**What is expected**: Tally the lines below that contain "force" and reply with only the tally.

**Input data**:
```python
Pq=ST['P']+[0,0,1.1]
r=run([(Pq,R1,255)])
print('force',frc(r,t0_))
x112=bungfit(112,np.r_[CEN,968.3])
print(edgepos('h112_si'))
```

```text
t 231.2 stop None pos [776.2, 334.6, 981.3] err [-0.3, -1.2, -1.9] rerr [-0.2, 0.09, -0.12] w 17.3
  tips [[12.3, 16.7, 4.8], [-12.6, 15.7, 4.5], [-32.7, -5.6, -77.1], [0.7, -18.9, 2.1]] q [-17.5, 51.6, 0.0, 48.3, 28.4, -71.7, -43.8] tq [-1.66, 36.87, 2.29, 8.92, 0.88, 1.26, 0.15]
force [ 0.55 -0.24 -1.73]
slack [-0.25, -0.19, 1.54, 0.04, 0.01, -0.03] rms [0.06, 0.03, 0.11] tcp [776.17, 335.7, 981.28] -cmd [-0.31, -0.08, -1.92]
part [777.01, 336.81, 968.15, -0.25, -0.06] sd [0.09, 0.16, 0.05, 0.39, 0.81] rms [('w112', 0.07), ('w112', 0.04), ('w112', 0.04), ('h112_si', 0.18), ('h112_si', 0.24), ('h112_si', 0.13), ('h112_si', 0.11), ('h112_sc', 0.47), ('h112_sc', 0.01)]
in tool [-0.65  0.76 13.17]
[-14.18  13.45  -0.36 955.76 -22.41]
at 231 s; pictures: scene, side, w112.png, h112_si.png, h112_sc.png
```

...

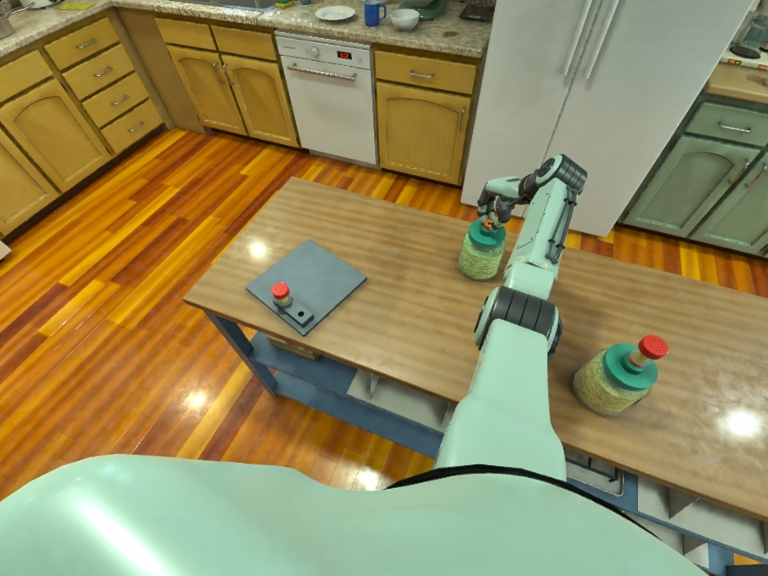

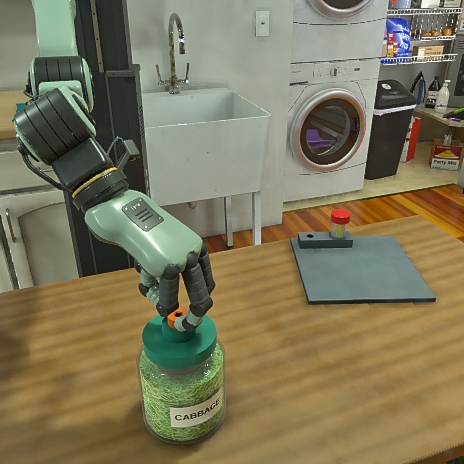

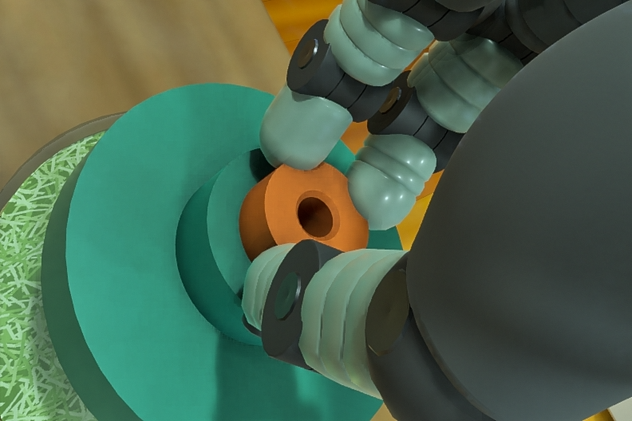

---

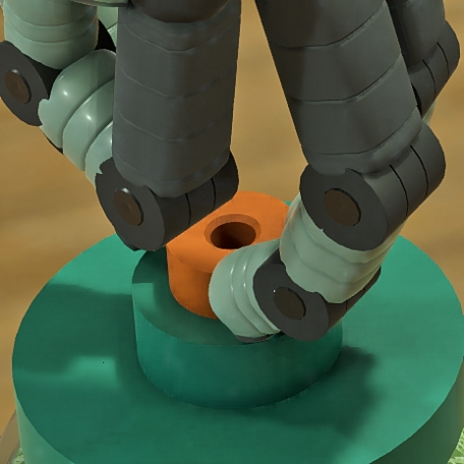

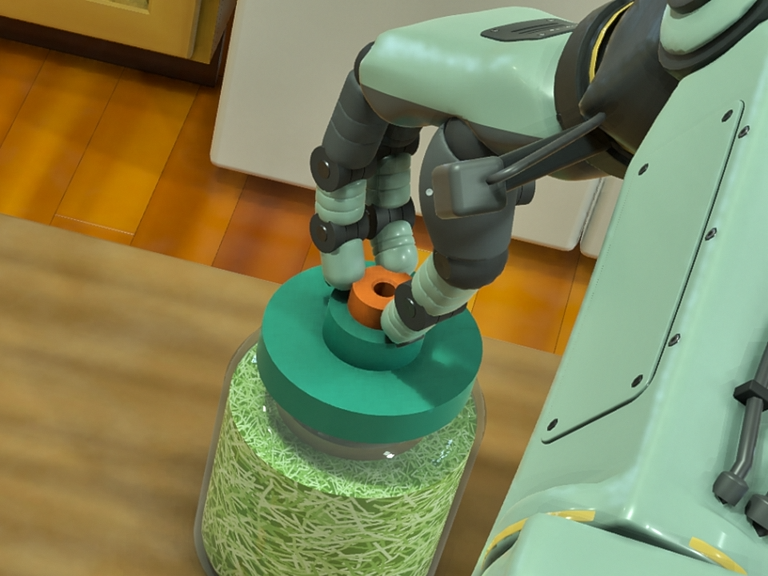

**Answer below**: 2